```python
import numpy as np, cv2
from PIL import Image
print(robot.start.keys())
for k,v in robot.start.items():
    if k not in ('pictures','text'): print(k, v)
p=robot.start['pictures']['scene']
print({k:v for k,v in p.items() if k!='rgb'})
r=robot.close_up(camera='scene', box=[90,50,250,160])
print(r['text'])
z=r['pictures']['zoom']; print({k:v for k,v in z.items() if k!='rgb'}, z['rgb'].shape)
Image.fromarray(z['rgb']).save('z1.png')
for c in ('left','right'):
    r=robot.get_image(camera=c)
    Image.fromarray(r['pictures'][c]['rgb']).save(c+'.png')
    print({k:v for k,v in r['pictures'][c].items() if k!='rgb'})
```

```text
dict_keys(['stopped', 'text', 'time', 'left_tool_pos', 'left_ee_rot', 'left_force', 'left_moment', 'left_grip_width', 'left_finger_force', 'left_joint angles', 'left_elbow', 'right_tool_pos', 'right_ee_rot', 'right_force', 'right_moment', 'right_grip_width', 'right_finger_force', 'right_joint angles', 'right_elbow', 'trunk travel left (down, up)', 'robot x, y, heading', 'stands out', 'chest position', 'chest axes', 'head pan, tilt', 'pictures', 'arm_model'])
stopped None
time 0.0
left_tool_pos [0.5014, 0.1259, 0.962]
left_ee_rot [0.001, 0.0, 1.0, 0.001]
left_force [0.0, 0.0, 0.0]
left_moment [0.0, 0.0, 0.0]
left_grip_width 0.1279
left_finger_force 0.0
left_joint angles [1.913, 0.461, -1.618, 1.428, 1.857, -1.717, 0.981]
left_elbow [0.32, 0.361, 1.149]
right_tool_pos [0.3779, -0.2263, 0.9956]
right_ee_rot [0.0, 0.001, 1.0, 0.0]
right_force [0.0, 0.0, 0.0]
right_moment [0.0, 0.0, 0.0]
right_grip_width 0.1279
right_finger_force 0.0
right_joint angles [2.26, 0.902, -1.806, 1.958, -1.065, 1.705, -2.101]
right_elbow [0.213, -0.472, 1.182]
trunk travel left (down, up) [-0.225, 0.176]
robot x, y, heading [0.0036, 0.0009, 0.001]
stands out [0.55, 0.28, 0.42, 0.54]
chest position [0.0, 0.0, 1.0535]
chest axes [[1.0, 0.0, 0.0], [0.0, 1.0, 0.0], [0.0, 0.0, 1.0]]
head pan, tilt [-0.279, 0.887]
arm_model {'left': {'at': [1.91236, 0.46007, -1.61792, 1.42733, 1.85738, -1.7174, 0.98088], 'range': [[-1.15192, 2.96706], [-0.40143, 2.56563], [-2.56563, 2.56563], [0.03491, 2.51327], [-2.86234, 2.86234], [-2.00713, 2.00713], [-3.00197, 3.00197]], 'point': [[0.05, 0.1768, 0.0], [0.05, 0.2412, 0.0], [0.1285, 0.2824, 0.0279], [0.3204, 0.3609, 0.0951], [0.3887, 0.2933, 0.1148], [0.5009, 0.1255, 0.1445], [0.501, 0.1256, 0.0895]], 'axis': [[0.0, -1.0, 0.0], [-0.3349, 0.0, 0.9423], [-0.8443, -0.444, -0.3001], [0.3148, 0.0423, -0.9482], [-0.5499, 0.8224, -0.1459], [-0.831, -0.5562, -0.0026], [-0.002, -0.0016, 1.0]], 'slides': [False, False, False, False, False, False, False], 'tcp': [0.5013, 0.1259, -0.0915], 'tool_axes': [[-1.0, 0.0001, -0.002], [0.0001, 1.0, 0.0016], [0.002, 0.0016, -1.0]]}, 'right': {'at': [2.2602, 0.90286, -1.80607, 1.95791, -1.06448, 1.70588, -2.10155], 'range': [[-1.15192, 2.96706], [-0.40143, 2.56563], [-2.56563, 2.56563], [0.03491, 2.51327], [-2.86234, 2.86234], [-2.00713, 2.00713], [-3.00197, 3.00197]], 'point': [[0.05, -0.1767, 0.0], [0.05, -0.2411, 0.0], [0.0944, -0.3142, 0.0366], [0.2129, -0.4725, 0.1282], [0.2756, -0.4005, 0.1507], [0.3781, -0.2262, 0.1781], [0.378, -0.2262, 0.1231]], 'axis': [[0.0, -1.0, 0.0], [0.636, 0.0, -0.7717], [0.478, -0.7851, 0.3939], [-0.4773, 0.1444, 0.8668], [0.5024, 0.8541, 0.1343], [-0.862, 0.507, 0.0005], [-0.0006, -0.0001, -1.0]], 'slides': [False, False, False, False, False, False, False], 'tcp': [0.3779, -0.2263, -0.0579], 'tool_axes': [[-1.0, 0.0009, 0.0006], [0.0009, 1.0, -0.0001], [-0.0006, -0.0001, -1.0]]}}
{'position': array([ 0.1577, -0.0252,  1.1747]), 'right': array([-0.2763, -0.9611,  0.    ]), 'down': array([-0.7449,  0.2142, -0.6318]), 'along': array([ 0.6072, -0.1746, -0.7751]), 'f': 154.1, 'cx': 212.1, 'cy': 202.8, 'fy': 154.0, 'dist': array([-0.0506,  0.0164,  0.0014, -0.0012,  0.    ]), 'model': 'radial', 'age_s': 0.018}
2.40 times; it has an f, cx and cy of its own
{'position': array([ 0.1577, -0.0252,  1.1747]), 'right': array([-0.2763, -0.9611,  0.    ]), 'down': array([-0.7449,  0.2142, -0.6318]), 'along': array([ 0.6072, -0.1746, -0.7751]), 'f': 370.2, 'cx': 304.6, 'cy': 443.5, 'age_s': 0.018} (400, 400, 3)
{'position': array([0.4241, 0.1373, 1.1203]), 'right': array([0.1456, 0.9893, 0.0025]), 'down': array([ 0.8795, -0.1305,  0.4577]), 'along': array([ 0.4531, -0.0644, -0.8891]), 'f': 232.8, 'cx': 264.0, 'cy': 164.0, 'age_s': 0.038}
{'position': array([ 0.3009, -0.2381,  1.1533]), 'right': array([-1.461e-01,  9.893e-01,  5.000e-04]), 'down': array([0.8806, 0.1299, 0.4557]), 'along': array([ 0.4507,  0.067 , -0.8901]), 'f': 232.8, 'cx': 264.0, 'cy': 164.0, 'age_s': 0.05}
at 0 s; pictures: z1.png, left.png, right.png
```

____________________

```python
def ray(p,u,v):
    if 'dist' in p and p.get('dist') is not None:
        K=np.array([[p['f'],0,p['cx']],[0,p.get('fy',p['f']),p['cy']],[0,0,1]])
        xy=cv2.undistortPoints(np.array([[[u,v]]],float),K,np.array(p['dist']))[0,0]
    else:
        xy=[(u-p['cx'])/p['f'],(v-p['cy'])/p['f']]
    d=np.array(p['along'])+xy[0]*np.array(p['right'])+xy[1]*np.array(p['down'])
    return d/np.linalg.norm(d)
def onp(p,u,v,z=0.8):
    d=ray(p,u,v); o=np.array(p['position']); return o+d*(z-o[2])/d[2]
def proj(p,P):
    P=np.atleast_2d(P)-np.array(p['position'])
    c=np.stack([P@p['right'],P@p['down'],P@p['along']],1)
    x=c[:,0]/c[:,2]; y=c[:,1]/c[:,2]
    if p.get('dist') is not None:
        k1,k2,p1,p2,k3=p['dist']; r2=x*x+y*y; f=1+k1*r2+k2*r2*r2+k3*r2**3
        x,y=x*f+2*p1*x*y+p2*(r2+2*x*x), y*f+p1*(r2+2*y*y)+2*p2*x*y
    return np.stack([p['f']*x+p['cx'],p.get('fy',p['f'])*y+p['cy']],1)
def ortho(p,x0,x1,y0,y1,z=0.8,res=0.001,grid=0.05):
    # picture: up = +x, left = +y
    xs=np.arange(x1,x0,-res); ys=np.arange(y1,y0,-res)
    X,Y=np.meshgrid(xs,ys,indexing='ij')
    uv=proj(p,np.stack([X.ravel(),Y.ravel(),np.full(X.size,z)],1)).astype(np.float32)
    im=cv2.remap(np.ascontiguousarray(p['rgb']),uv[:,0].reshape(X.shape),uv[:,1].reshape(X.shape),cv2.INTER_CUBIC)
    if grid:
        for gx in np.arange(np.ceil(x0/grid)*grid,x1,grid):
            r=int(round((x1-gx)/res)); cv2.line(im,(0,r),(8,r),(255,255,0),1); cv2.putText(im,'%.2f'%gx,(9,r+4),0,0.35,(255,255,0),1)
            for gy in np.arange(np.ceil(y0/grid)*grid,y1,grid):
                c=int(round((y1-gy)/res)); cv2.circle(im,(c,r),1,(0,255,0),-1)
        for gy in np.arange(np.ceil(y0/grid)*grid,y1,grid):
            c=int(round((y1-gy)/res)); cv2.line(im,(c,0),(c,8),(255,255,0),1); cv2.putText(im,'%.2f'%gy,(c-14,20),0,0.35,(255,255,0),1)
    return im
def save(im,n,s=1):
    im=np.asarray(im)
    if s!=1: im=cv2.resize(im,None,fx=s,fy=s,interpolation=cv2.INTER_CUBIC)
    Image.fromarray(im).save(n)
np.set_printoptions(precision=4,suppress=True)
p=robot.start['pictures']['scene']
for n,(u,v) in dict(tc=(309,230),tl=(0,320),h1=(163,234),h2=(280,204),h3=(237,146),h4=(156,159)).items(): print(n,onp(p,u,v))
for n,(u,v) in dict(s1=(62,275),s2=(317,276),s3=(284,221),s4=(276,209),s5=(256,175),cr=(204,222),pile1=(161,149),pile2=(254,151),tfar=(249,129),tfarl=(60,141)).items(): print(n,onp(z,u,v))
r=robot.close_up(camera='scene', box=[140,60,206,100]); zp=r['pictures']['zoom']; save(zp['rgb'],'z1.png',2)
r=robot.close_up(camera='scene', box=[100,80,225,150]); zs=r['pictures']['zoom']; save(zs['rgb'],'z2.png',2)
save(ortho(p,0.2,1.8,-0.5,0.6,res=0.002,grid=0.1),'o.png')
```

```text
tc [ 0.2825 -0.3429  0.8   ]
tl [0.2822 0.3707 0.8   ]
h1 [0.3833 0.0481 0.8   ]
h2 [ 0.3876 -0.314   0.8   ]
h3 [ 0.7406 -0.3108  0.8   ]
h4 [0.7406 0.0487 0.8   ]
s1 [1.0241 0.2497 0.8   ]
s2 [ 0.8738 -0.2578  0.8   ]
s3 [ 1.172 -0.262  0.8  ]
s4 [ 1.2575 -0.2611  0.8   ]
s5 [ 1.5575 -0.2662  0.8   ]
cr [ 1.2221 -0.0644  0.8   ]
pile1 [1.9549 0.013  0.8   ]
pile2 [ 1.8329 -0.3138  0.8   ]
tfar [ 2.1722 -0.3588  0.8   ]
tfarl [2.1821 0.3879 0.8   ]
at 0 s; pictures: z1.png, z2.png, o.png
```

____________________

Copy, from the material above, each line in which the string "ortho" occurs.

def ortho(p,x0,x1,y0,y1,z=0.8,res=0.001,grid=0.05):
save(ortho(p,0.2,1.8,-0.5,0.6,res=0.002,grid=0.1),'o.png')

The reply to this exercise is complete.